Open discussion on ZEIP-79 (decreasing protocol fee multiplier)

Hello everyone, the vote on ZEIP-79 (decrease protocol fee multiplier to 70,000) is now live, and will run until 10th July at 4PM PST.

In addition to the proposal rationale detailed directly on the ZEIP page, there have been good discussions in the Discord staking-zrx channel that we feel would be useful to copy here so to have a productive discussion during the voting period.

There were in particular two questions by members of the community that triggered the conversation. Their core parts can be quoted directly

I have a bit of a conflict of interest here and also the other market makers here. So I would like to get feedback from the community. If the cut results in at least twice the number of transactions, then it is positive. However, it is otherwise a reduction of earnings per $ of liquidity offered.`

And another one:

So if the protocol fees are cut in half, which is what is proposed, that is not just affecting the market makers, it is affecting everyone, including stakers, because the rewards pool could also be cut in half by this change (if the volume doesn’t double).

These are great questions that we addressed in the conversation. Quoting excerpts of the answers

We think that by lowering protocol fees, we will ultimately get more volume (and # fills).
This good liquidity is then served to all DEX apps connecting to 0xAPI/Mesh.
However, transaction costs overhead (a mix of contracts cost + protocol fee, which acts as a fixed gas cost) make these quotes less competitive. Apps like 1inch are very sophisticated and find the best price net of gas costs. That means that 0x quotes can result in not being competitive because of this extra gas cost.

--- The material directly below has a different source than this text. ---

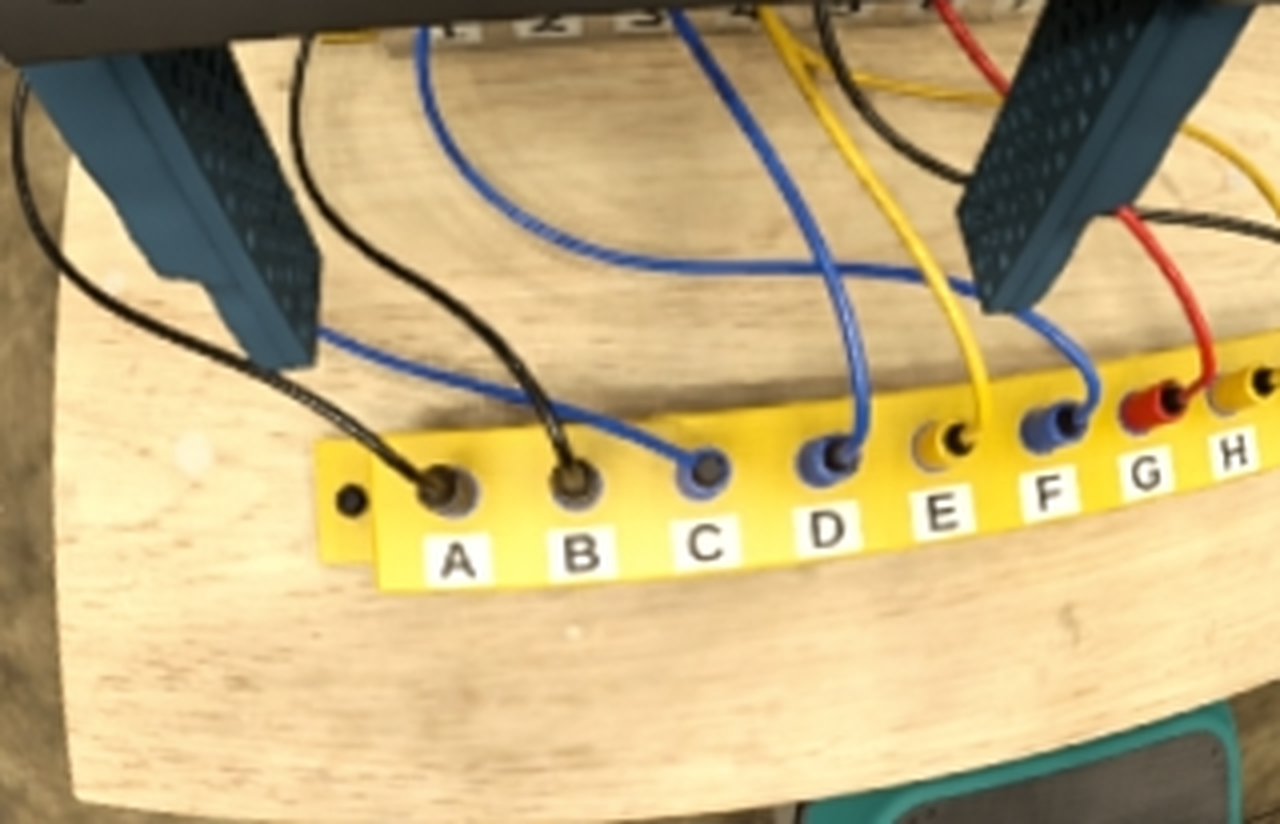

As a proxy analysis, we compared the adoption of Uniswap vs Kyber during the last couple of months. We were curious to check if the difference in gas costs (Kyber requires ~ 5X Uniswap gas) would make a difference in adoption when gas prices rise. We have observed a negative correlation.
In the graph below, the orange line represents the difference in trades on Uniswap vs Kyber (higher = more trades on Uniswap relative to Kyber), and the blue line represents increasing gas prices. We can see that there is a high correlation between higher gas prices and additional share of trades on Uniswap.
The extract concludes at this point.